Numerical Techniques for Electromagnetic Applications in Microelectronic and Radar Imaging Systems

Abstract

In this thesis, the application of numerical techniques to electromagnetic problems in microelectronic and radar imaging systems are investigated. In particular the following problems are studied: (1) Dielectric rib waveguide discontinuities are analyzed with the Finite Difference Time Domain (FDTD) method. The application of Berenger's Perfectly Matched Layer to multi-layered dielectrics is analyzed and the specific conditions needed to successfully match the multiple dielectric layers are determined and justified. An FDTD method to find the fundamental mode's spatial distribution is used to excite the discontinuity problem.
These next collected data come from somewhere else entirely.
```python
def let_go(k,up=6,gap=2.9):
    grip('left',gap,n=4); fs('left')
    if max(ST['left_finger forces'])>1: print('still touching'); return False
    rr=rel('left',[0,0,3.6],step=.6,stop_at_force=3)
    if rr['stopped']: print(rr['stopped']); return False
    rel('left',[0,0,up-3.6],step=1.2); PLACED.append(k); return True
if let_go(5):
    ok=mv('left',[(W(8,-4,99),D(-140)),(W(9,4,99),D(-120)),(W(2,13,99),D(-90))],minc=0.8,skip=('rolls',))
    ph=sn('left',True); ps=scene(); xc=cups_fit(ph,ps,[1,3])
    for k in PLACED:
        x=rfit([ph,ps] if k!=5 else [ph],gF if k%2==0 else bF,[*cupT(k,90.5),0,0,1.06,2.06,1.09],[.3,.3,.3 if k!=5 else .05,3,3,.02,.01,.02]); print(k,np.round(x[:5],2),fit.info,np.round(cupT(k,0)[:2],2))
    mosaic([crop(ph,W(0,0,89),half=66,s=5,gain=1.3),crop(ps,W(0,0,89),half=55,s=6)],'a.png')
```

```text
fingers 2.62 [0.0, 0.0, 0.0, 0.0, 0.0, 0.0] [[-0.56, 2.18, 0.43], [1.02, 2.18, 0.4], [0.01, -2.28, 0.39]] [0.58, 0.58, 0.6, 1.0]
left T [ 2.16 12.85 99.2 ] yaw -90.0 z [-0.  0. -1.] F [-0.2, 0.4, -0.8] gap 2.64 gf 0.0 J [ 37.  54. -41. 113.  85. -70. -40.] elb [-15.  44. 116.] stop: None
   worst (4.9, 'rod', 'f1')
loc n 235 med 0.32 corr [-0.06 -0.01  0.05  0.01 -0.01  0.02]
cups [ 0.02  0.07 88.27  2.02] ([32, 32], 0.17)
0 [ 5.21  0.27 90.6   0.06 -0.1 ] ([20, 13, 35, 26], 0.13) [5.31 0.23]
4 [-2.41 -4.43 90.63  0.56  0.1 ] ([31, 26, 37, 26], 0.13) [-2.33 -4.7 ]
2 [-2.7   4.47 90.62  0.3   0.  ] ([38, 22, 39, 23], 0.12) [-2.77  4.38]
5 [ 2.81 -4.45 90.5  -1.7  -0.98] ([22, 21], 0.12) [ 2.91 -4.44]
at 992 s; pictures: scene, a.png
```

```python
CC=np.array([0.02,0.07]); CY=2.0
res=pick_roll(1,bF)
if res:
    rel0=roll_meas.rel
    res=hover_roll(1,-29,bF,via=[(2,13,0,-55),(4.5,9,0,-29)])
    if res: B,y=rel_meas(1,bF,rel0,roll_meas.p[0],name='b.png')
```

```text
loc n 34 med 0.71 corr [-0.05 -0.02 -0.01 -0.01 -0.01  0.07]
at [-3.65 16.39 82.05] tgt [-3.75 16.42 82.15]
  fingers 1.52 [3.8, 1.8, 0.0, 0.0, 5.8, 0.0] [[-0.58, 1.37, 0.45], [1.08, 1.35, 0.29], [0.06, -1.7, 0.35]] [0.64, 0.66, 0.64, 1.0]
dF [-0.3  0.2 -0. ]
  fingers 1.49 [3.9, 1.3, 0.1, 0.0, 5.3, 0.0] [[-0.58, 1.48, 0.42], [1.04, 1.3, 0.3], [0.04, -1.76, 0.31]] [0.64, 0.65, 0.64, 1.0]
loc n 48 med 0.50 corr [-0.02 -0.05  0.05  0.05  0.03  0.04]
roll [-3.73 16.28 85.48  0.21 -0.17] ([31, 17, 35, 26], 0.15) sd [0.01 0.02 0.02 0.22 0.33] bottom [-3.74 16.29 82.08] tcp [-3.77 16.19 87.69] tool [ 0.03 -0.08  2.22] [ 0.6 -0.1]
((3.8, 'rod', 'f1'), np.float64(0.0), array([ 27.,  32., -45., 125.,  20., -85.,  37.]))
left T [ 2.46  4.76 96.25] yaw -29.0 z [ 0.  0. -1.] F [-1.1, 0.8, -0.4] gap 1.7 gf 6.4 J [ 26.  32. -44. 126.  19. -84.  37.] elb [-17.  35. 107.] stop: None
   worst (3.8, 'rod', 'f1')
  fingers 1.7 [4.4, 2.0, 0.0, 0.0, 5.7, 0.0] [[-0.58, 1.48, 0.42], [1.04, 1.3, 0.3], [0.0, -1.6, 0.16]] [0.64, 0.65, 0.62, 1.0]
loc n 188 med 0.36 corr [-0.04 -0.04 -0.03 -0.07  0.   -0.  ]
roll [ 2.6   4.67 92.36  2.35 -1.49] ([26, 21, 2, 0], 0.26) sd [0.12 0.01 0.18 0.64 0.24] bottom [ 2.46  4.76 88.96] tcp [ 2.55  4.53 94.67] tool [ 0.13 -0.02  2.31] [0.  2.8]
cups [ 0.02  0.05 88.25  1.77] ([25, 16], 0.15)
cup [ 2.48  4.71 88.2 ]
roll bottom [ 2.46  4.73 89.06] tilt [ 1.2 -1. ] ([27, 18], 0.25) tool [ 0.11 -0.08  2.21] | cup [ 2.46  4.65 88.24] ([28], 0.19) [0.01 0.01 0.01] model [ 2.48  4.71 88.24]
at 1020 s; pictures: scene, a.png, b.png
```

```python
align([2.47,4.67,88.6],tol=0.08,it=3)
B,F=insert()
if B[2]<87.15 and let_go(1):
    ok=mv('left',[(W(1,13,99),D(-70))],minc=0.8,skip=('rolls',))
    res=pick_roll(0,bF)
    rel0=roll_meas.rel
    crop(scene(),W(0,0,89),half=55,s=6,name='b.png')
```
It is shown that the computational domain can be reduced by twenty percent over Gaussian excitations. The effects of rib waveguide bend discontinuities and the effects of the rib geometry to the bend loss are presented. (2) An Impedance Boundary Condition (IBC) for two dimensional FDTD simulations containing thin, good conductor sheets is developed. The IBC uses a recursive convolution scheme based on approximating the conductor's impedance as a sum of exponentials. The effects of FDTD parameters such as grid size and time step on simulation accuracy are presented. The IBC is shown to accurately model the conductor loss over a wide frequency range. The verification is performed by comparing the quality factors of rectangular resonant structures determined by the FDTD simulation and analytical methods. (3) Phase unwrapping techniques for the inversion of terrain height using Synthetic Aperture Radar Interferometry (InSAR) data are analyzed. The weighted least squares and branch cut phase unwrapping techniques are specifically studied. An optimal branch cut method and a hybrid least squares/branch cut method are presented and used to unwrap the phase of both simulated and real SAP interferograms.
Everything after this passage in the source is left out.